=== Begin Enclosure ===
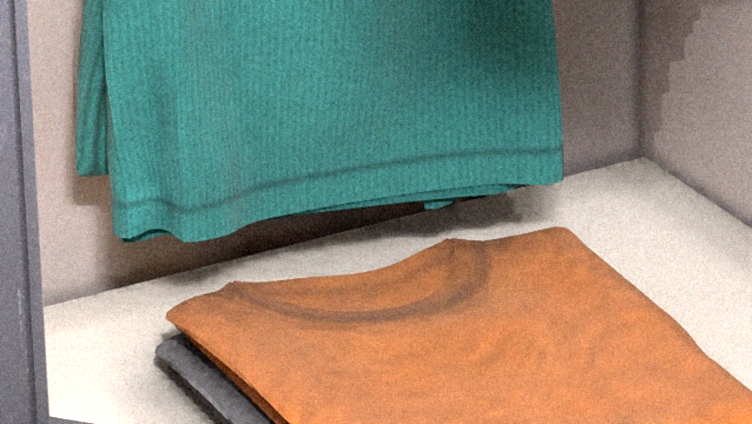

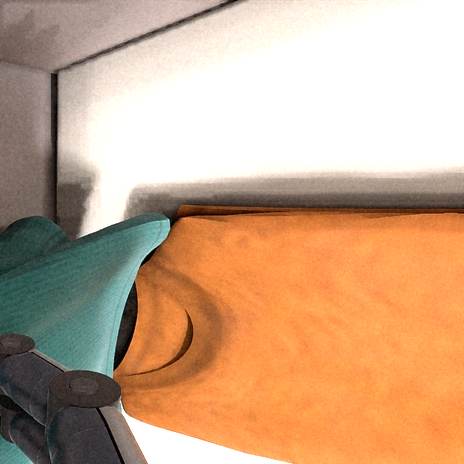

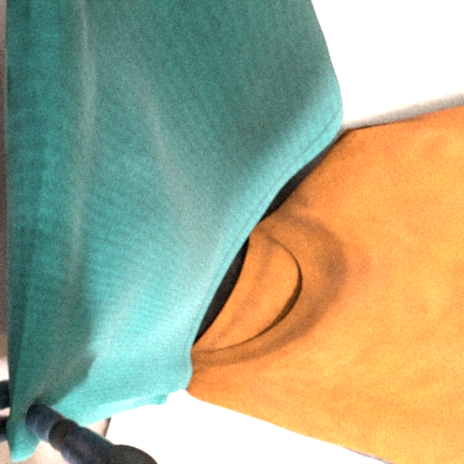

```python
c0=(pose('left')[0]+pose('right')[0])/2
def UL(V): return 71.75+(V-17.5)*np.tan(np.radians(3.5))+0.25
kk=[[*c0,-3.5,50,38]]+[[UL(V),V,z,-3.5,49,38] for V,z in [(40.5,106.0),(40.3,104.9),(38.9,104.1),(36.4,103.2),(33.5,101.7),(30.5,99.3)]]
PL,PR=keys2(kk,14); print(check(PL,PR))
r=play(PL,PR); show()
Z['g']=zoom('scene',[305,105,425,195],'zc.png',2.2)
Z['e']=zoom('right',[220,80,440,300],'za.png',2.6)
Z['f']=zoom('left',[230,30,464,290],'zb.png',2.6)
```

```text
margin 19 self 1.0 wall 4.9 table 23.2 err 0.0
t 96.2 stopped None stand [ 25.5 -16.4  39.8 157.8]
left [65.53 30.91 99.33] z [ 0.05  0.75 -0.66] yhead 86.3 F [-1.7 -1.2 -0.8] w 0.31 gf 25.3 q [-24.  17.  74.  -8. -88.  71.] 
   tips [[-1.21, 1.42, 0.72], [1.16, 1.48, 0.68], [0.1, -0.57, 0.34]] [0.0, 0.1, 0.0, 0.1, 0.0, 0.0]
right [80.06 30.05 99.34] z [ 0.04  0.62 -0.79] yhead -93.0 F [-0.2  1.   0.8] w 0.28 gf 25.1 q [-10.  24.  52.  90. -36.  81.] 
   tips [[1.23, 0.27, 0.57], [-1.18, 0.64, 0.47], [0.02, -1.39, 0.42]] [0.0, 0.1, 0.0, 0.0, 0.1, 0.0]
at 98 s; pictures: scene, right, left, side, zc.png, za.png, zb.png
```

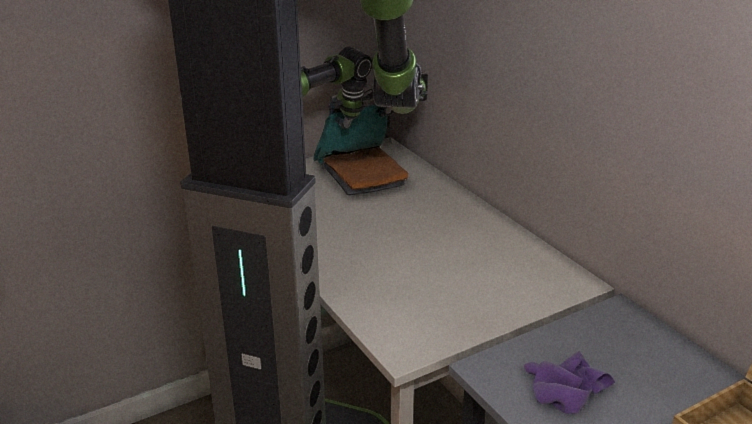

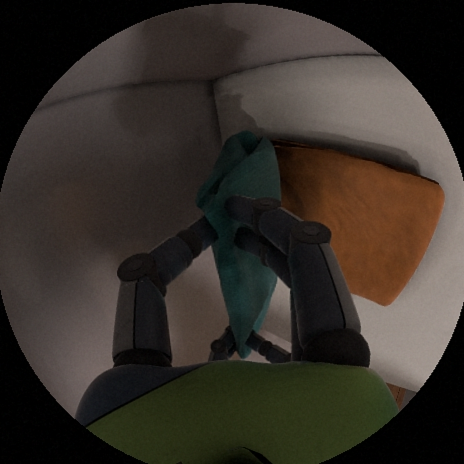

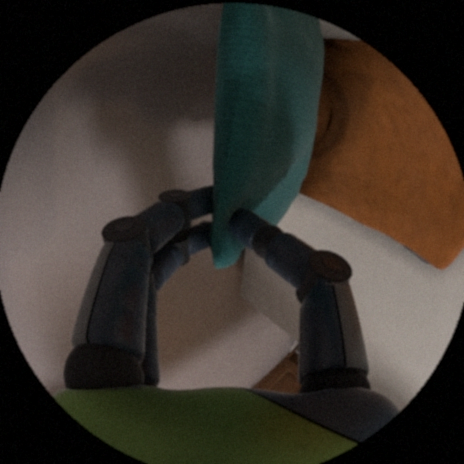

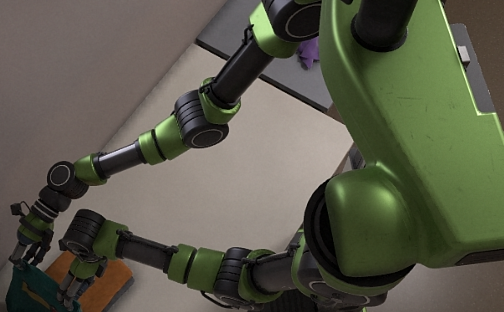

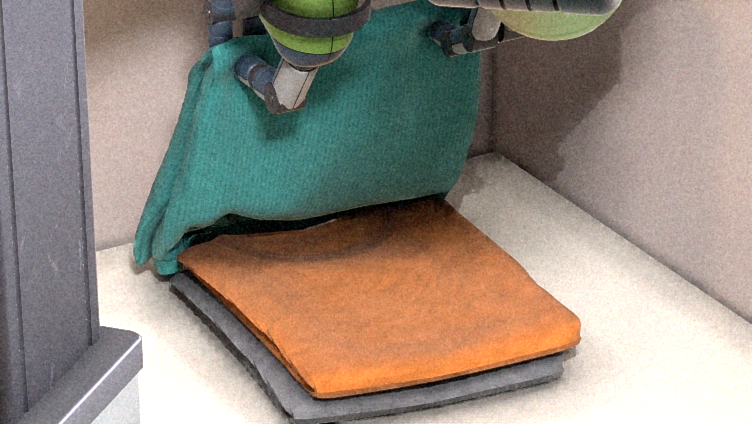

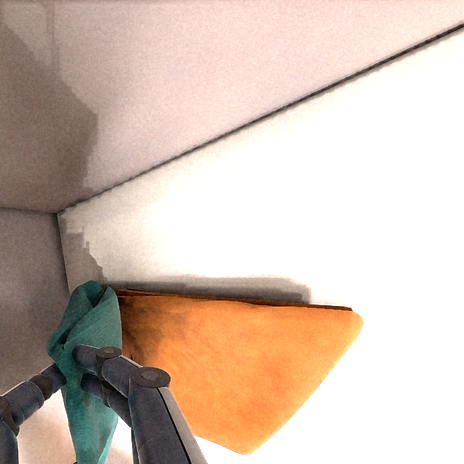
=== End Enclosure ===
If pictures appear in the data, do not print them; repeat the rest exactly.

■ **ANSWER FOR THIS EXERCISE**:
```python
c0=(pose('left')[0]+pose('right')[0])/2
def UL(V): return 71.75+(V-17.5)*np.tan(np.radians(3.5))+0.25
kk=[[*c0,-3.5,50,38]]+[[UL(V),V,z,-3.5,49,38] for V,z in [(40.5,106.0),(40.3,104.9),(38.9,104.1),(36.4,103.2),(33.5,101.7),(30.5,99.3)]]
PL,PR=keys2(kk,14); print(check(PL,PR))
r=play(PL,PR); show()
Z['g']=zoom('scene',[305,105,425,195],'zc.png',2.2)
Z['e']=zoom('right',[220,80,440,300],'za.png',2.6)
Z['f']=zoom('left',[230,30,464,290],'zb.png',2.6)
```

```text
margin 19 self 1.0 wall 4.9 table 23.2 err 0.0
t 96.2 stopped None stand [ 25.5 -16.4  39.8 157.8]
left [65.53 30.91 99.33] z [ 0.05  0.75 -0.66] yhead 86.3 F [-1.7 -1.2 -0.8] w 0.31 gf 25.3 q [-24.  17.  74.  -8. -88.  71.] 
   tips [[-1.21, 1.42, 0.72], [1.16, 1.48, 0.68], [0.1, -0.57, 0.34]] [0.0, 0.1, 0.0, 0.1, 0.0, 0.0]
right [80.06 30.05 99.34] z [ 0.04  0.62 -0.79] yhead -93.0 F [-0.2  1.   0.8] w 0.28 gf 25.1 q [-10.  24.  52.  90. -36.  81.] 
   tips [[1.23, 0.27, 0.57], [-1.18, 0.64, 0.47], [0.02, -1.39, 0.42]] [0.0, 0.1, 0.0, 0.0, 0.1, 0.0]
at 98 s; pictures: scene, right, left, side, zc.png, za.png, zb.png
```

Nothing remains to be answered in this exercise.